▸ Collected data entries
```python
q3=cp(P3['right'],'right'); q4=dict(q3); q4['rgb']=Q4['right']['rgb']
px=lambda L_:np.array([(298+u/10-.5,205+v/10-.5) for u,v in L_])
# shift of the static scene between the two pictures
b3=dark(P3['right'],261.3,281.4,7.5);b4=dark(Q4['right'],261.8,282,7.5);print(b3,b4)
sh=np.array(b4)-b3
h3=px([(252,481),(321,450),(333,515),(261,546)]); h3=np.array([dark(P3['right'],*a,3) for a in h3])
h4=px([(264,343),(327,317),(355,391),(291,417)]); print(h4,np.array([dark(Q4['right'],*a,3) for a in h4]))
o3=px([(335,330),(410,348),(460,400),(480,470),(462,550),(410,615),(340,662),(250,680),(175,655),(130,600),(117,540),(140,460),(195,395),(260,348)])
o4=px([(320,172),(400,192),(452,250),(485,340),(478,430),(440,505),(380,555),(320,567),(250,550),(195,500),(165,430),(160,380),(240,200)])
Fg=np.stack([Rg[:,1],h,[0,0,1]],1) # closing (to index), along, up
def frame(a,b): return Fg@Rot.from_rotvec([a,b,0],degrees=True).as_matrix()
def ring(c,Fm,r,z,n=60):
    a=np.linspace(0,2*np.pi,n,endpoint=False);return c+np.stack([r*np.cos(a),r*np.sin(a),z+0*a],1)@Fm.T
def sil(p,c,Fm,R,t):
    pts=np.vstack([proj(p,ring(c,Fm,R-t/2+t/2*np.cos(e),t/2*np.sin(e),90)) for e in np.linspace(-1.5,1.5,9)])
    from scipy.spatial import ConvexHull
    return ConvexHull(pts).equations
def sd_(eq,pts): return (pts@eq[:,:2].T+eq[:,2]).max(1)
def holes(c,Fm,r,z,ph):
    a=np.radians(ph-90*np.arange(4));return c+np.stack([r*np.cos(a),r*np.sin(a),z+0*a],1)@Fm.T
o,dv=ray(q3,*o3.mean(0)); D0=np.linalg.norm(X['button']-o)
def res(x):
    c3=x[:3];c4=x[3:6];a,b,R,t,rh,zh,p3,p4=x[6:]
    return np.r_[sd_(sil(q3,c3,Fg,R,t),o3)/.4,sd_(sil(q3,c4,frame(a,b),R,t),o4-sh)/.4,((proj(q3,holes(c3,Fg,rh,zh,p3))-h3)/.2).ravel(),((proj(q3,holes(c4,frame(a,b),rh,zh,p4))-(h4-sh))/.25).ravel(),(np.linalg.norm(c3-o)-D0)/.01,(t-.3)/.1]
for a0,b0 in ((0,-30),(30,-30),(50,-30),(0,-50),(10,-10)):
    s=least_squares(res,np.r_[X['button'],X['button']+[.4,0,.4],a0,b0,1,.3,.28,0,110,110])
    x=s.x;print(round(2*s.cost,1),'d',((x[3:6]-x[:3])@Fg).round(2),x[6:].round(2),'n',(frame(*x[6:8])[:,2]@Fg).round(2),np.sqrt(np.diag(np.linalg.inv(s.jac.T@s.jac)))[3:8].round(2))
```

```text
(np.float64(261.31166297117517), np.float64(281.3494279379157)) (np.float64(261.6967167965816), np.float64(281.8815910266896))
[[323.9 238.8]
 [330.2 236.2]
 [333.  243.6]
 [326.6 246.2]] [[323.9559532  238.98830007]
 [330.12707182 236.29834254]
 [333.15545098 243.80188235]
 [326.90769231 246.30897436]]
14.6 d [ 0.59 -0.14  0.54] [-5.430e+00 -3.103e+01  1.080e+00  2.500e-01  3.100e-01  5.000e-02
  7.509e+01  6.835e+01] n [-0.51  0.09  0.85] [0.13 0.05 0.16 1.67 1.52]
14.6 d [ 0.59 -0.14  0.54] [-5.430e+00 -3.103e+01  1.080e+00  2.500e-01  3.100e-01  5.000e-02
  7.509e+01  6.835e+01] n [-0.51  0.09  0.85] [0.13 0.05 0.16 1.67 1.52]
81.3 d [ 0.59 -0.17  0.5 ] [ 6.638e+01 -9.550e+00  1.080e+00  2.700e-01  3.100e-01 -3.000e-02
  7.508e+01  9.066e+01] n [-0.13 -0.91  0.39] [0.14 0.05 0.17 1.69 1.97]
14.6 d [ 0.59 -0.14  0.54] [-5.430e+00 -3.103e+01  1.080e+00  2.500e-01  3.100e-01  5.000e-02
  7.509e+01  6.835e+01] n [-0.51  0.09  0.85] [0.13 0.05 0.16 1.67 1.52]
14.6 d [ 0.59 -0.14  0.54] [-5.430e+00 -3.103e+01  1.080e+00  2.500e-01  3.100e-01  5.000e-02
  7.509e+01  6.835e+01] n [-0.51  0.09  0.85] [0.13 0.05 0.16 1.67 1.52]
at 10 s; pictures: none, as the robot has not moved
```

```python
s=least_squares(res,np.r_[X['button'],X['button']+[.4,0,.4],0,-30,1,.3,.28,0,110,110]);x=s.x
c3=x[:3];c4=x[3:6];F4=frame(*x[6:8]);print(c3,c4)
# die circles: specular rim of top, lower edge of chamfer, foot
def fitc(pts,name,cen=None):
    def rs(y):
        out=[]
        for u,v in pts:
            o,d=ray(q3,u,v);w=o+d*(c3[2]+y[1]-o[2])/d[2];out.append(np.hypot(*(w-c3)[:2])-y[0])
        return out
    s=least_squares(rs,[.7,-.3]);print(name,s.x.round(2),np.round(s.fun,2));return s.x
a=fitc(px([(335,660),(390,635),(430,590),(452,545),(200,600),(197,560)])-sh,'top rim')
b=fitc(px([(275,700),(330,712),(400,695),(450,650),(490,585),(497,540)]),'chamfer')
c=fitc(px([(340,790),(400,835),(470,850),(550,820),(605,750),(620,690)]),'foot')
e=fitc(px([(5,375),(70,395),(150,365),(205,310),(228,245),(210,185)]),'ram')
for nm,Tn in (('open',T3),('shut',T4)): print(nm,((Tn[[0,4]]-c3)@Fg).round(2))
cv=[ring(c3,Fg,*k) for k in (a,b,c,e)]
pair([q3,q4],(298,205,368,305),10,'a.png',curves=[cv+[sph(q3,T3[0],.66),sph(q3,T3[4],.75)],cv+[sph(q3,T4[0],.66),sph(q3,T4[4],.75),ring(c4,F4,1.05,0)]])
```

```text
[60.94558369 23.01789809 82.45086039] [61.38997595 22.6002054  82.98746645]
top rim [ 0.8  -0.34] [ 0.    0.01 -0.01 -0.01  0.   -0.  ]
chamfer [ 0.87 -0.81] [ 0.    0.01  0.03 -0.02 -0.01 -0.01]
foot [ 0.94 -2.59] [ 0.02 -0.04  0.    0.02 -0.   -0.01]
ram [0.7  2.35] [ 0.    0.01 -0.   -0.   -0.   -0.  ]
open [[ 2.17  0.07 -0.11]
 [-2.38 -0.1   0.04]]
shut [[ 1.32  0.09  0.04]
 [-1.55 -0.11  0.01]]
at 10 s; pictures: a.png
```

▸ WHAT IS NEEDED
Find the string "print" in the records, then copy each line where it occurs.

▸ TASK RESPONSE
b3=dark(P3['right'],261.3,281.4,7.5);b4=dark(Q4['right'],261.8,282,7.5);print(b3,b4)
h4=px([(264,343),(327,317),(355,391),(291,417)]); print(h4,np.array([dark(Q4['right'],*a,3) for a in h4]))
    x=s.x;print(round(2*s.cost,1),'d',((x[3:6]-x[:3])@Fg).round(2),x[6:].round(2),'n',(frame(*x[6:8])[:,2]@Fg).round(2),np.sqrt(np.diag(np.linalg.inv(s.jac.T@s.jac)))[3:8].round(2))
c3=x[:3];c4=x[3:6];F4=frame(*x[6:8]);print(c3,c4)
    s=least_squares(rs,[.7,-.3]);print(name,s.x.round(2),np.round(s.fun,2));return s.x
for nm,Tn in (('open',T3),('shut',T4)): print(nm,((Tn[[0,4]]-c3)@Fg).round(2))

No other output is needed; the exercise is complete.